The S.S. Inchulva rests about 500 feet off the south end of Delray Beach public park. Often called the Delray Wreck, the ship went down in front of the beach on Sept 11th, 1903 in a strong hurricane. The S.S. Inchulva lost helm control and was grounded as it wasn’t able to see the shoreline. The 38-person crew was not aware of how close to land they were as the captain gave orders to drop both anchors and remain on the ship. Nine crewmen lost their lives that day and the following morning the remainder of the crew almost literally walked to shore and safety…
It seems every time I am in the ocean with clients for evolv there is no shortage of learning opportunities. Experiential therapy is just what it sounds like, the chance to not just learn but learn from valuable experiences. When I took several of the clients to snorkel and paddle the shipwreck, I was not disappointed. The 117-year-old wreck was absolutely teaming with beautiful, tropical sea life. It isn’t an easy swim out and clients need to work to get there but their efforts pay off in the long run. I guided the clients around the four main areas of the wreck, the hull pieces, and the two main boiler pieces that have been sitting in place for over a hundred years. Covered in coral and sea life, the wreck was intriguing to the entire group. One client commented that he “doesn’t get to see things like this in Ohio.” We all laughed.
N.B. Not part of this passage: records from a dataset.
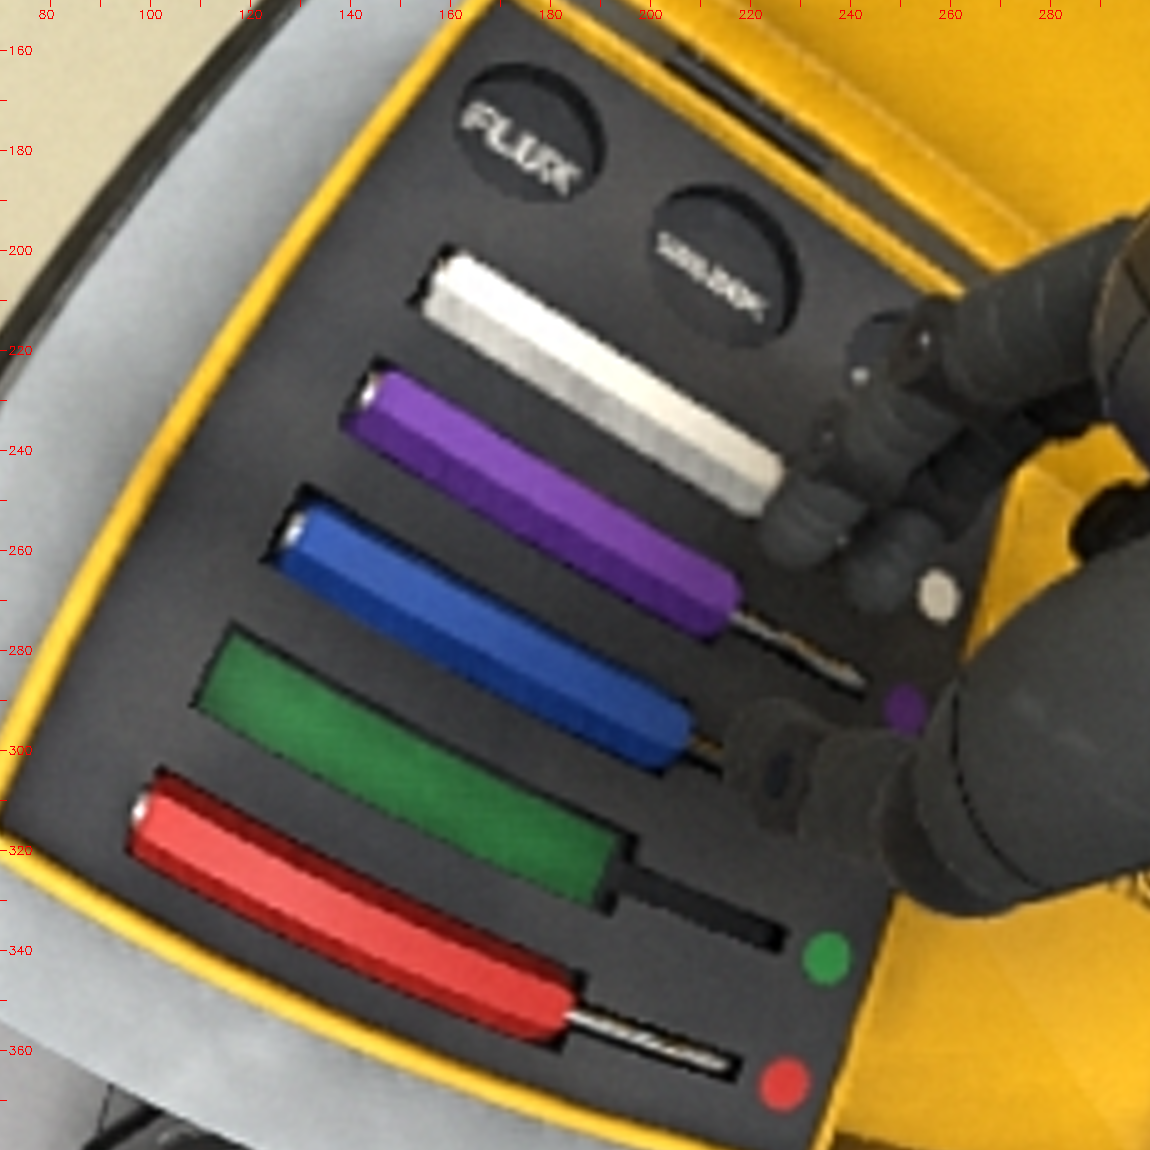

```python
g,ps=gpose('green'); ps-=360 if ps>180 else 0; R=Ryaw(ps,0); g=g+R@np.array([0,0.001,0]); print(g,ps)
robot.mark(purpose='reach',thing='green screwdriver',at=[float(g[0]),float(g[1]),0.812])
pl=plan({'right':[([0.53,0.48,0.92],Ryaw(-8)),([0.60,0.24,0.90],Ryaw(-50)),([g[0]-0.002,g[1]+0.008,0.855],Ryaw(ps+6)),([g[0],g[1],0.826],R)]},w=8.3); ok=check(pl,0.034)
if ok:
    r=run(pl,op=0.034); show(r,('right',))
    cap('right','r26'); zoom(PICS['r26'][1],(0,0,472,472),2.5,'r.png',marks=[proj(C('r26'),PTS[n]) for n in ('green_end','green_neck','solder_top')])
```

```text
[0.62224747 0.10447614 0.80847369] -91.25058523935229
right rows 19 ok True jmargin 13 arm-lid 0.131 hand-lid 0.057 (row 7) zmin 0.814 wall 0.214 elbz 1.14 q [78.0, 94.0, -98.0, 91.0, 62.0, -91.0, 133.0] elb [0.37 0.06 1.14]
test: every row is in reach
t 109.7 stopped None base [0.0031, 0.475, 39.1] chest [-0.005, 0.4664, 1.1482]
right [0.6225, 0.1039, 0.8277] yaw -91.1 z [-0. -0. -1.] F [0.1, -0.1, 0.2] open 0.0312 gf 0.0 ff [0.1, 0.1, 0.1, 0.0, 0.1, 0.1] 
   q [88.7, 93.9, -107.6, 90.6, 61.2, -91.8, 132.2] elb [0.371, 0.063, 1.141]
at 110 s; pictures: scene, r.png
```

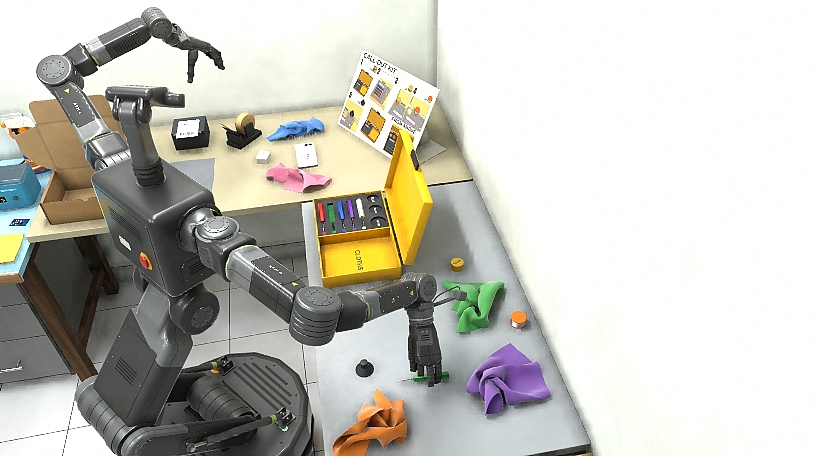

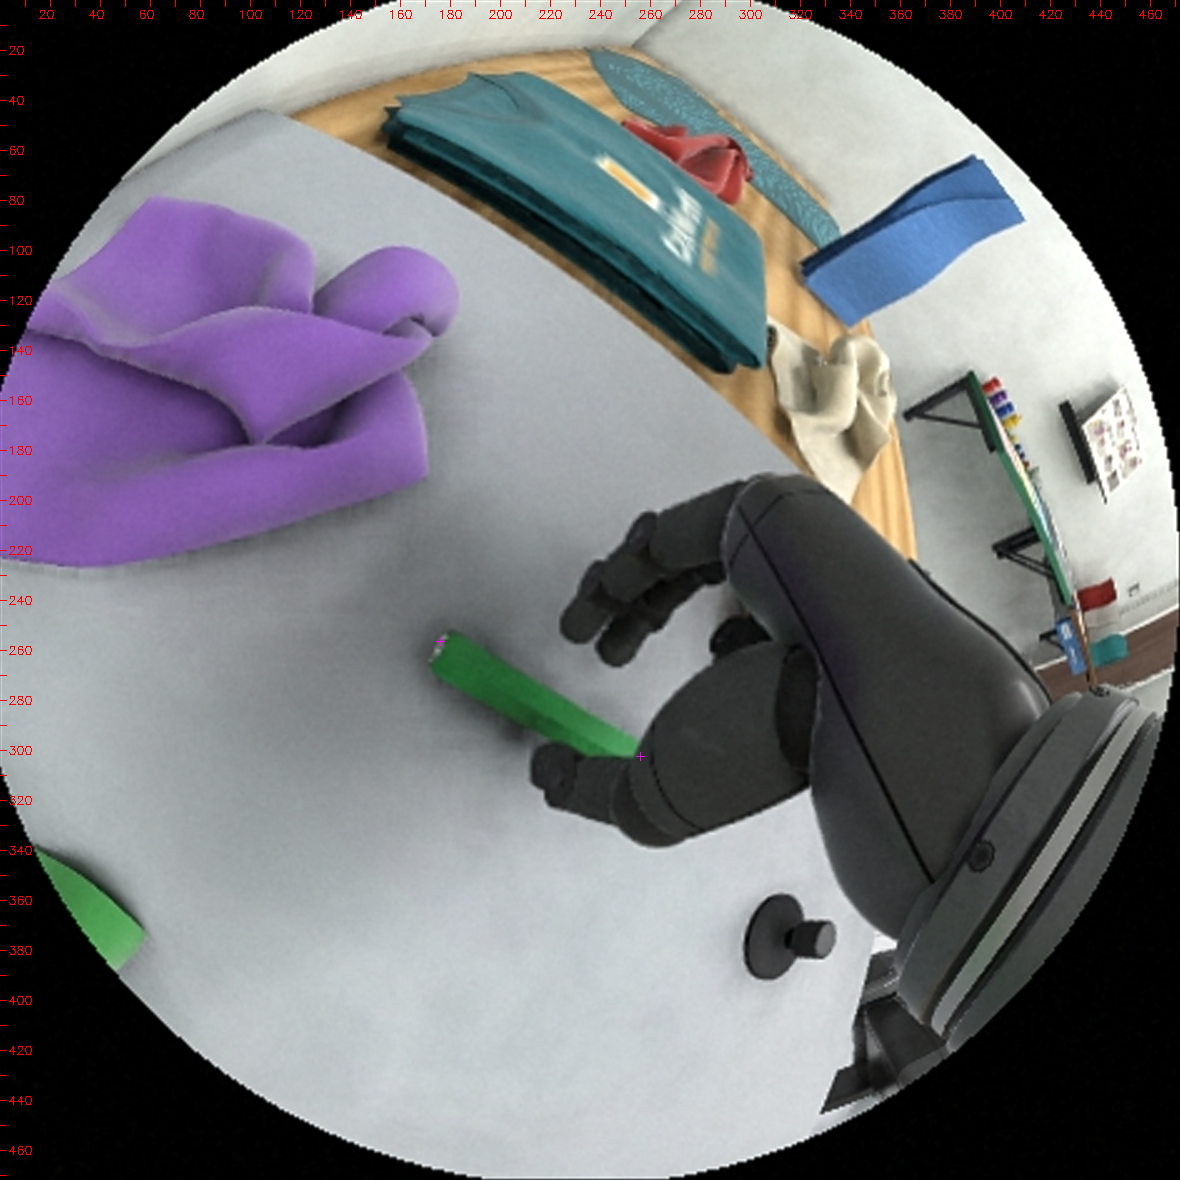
As we got back to the beach, I challenged the group to discuss their experience and share how this related to their personal journey and recovery. I was astounded at the insight these people had.
One client shared that he was “thinking about the wreck and how it happened.” This client earlier in the week was thinking about leaving against medical advice (AMA) from treatment and said that “this really hit him hard.” As I shared with the group the story of the shipwreck and how the captain had set both anchors and assured the crew they would be safe until dawn when the storm passes, several of the crew didn’t trust his judgment and left the ship on a lifeboat. They all perished. This client stated that he “felt like that crew and wanted to jump ship leaving treatment.” Like the crew that survived, he stayed and was walking out the doors completing the program. I am happy to report that he is still doing well (and has taken up snorkeling).
Another client shared that he was “hopeful” that his life could be like the shipwreck. He explained that what was “once a terrible tragedy is now full of life” comparing his past life in addiction to his hopes in recovery.
What evolv does is take clients that are active participants in their own recovery and allows them to take the lessons they learn while in the clinical building all week and apply them to an activity. This outing was special in so many ways and really resonated with the clients.
The take away I want to share with you is this; storms pass, anchor your recovery well and listen to those who have already survived the journey. Be active in your life and recovery and by all means, enjoy the ride.